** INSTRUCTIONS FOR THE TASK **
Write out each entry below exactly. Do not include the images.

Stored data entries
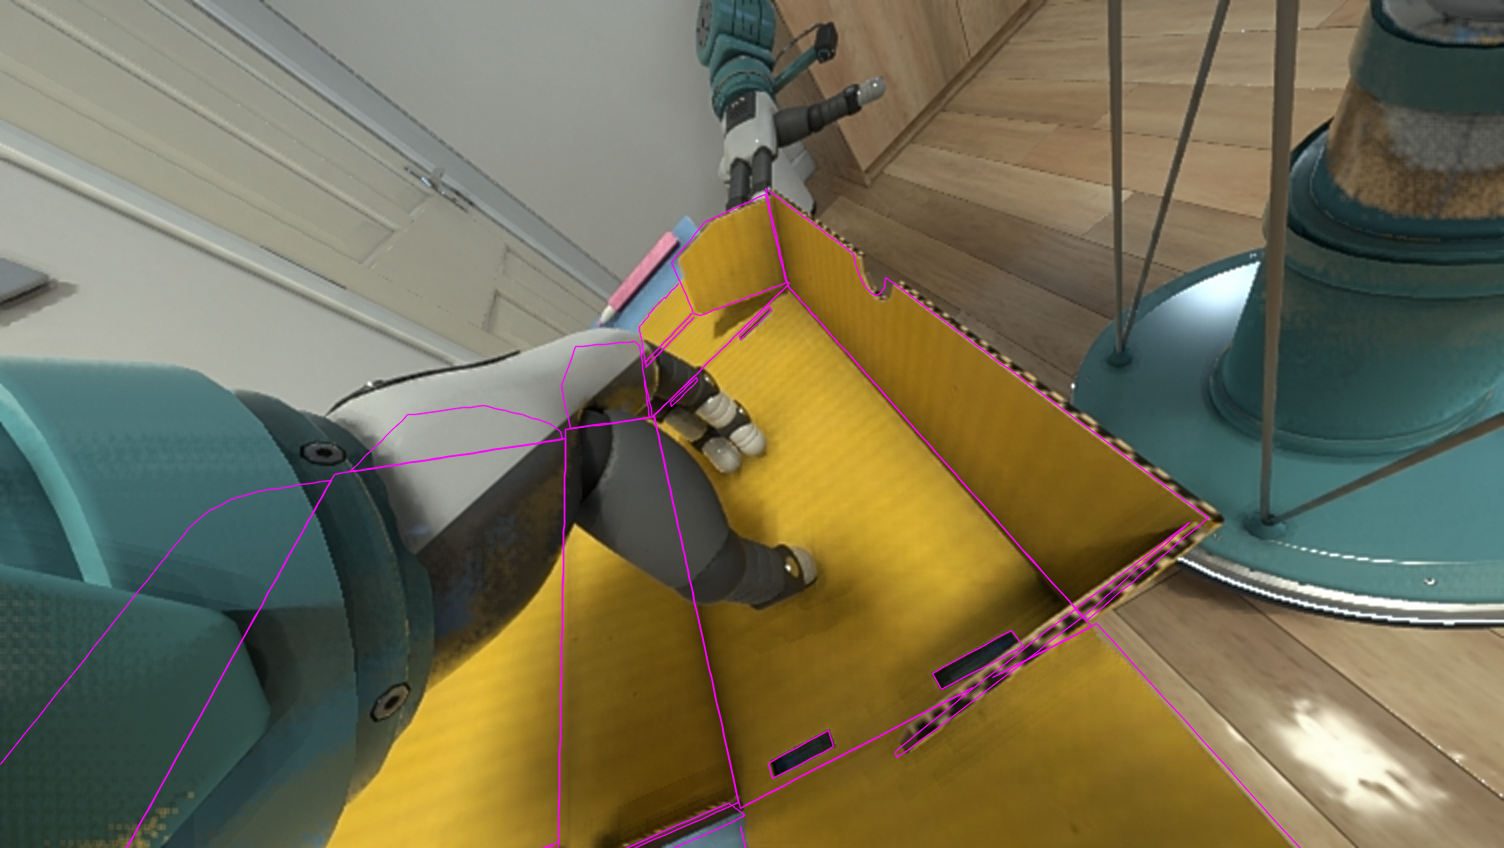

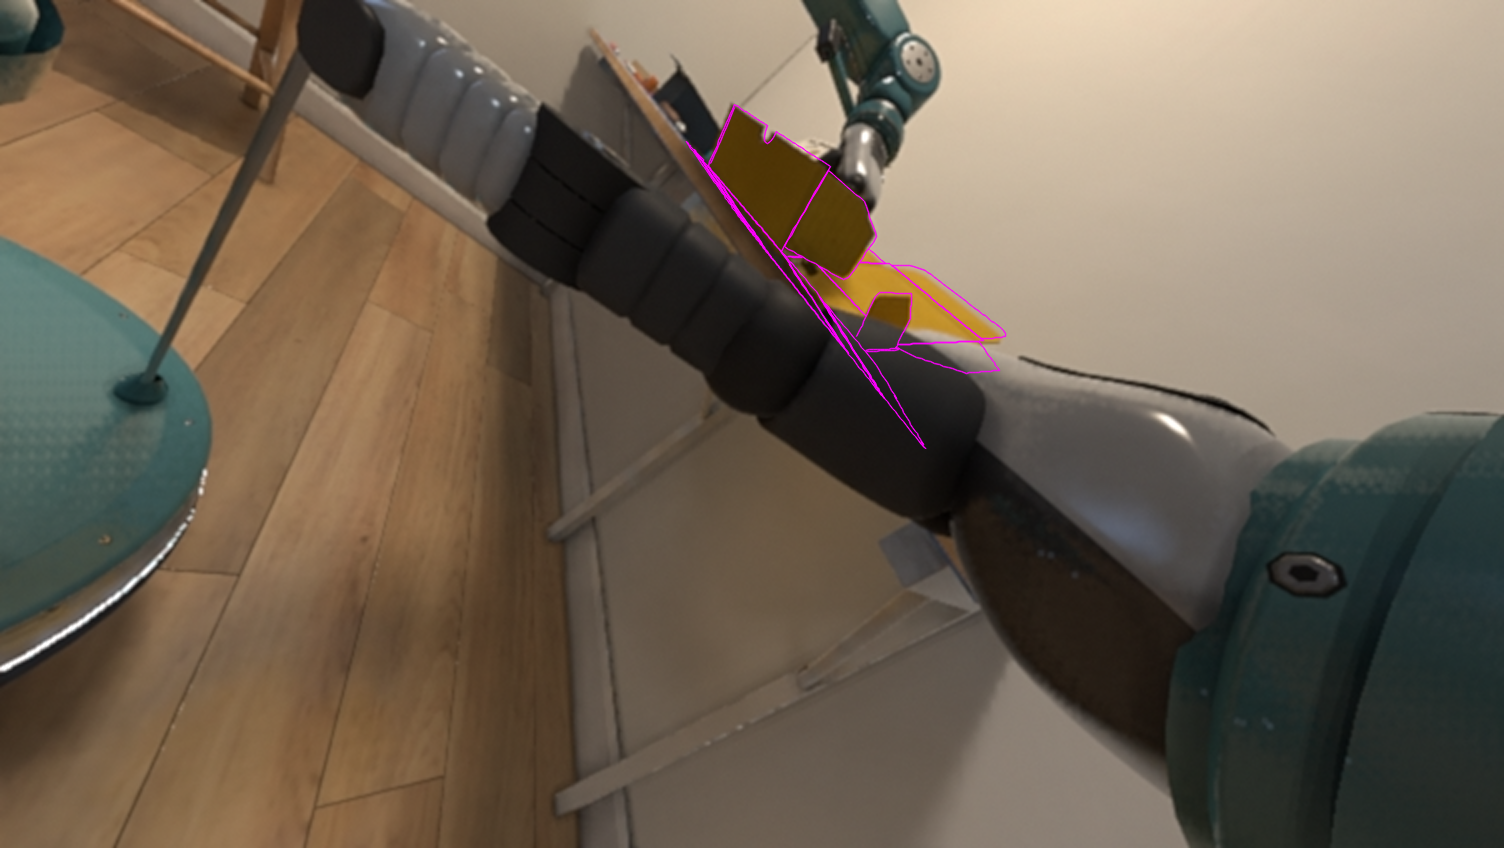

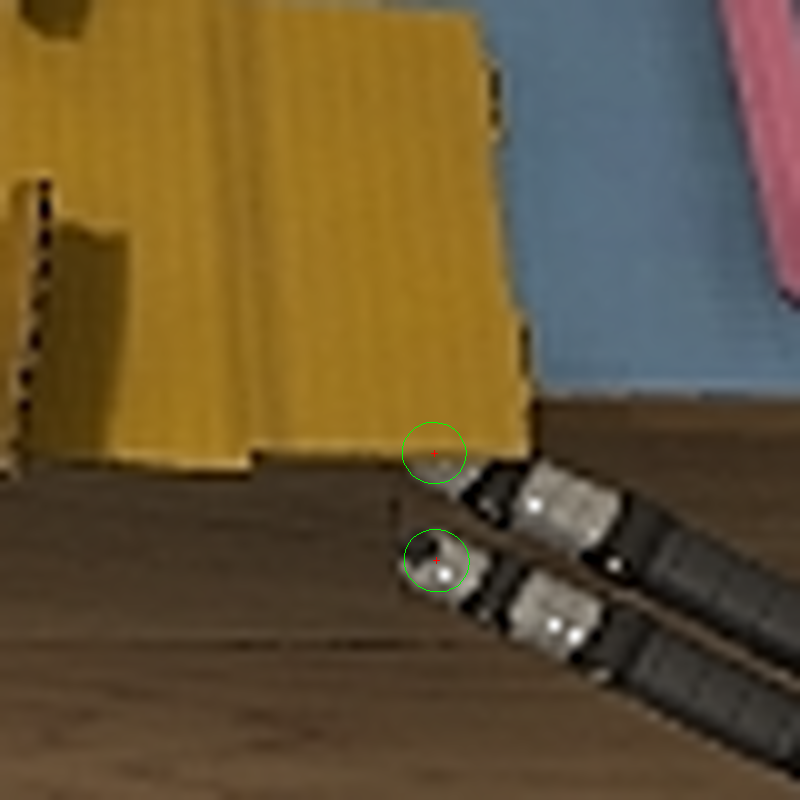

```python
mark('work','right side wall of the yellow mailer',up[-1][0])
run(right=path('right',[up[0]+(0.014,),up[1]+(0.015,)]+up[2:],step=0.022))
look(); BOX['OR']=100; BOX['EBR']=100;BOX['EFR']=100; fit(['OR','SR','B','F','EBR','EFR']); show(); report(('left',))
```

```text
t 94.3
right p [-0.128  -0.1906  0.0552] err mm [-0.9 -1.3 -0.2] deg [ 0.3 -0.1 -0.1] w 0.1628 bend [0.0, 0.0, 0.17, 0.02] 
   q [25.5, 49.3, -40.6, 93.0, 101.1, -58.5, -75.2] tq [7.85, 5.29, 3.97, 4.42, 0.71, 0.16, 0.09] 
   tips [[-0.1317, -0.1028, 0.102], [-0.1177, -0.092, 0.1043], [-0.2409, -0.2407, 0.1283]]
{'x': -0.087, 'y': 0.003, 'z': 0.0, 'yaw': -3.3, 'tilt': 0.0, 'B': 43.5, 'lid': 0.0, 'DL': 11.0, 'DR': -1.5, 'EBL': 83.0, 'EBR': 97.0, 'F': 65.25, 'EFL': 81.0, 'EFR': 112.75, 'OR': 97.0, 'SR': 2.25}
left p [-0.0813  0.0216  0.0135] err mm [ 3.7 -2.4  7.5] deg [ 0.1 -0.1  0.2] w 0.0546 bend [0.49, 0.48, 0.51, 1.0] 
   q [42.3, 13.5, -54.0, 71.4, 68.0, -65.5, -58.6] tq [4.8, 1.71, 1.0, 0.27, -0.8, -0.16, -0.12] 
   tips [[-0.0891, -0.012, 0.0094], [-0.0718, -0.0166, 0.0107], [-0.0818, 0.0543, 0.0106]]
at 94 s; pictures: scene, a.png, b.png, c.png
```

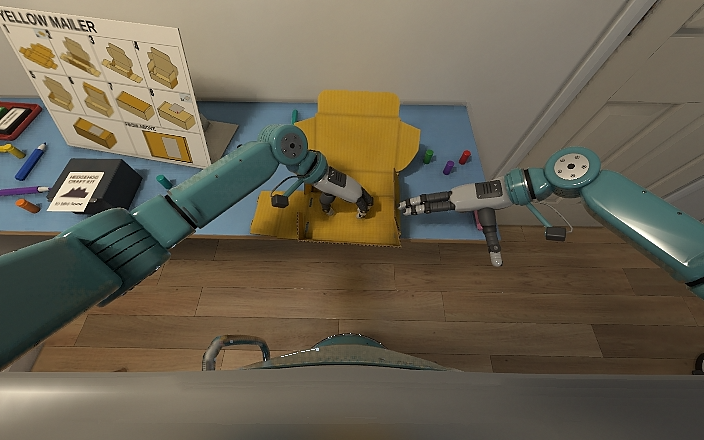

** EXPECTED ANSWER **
```python
mark('work','right side wall of the yellow mailer',up[-1][0])
run(right=path('right',[up[0]+(0.014,),up[1]+(0.015,)]+up[2:],step=0.022))
look(); BOX['OR']=100; BOX['EBR']=100;BOX['EFR']=100; fit(['OR','SR','B','F','EBR','EFR']); show(); report(('left',))
```

```text
t 94.3
right p [-0.128  -0.1906  0.0552] err mm [-0.9 -1.3 -0.2] deg [ 0.3 -0.1 -0.1] w 0.1628 bend [0.0, 0.0, 0.17, 0.02] 
   q [25.5, 49.3, -40.6, 93.0, 101.1, -58.5, -75.2] tq [7.85, 5.29, 3.97, 4.42, 0.71, 0.16, 0.09] 
   tips [[-0.1317, -0.1028, 0.102], [-0.1177, -0.092, 0.1043], [-0.2409, -0.2407, 0.1283]]
{'x': -0.087, 'y': 0.003, 'z': 0.0, 'yaw': -3.3, 'tilt': 0.0, 'B': 43.5, 'lid': 0.0, 'DL': 11.0, 'DR': -1.5, 'EBL': 83.0, 'EBR': 97.0, 'F': 65.25, 'EFL': 81.0, 'EFR': 112.75, 'OR': 97.0, 'SR': 2.25}
left p [-0.0813  0.0216  0.0135] err mm [ 3.7 -2.4  7.5] deg [ 0.1 -0.1  0.2] w 0.0546 bend [0.49, 0.48, 0.51, 1.0] 
   q [42.3, 13.5, -54.0, 71.4, 68.0, -65.5, -58.6] tq [4.8, 1.71, 1.0, 0.27, -0.8, -0.16, -0.12] 
   tips [[-0.0891, -0.012, 0.0094], [-0.0718, -0.0166, 0.0107], [-0.0818, 0.0543, 0.0106]]
at 94 s; pictures: scene, a.png, b.png, c.png
```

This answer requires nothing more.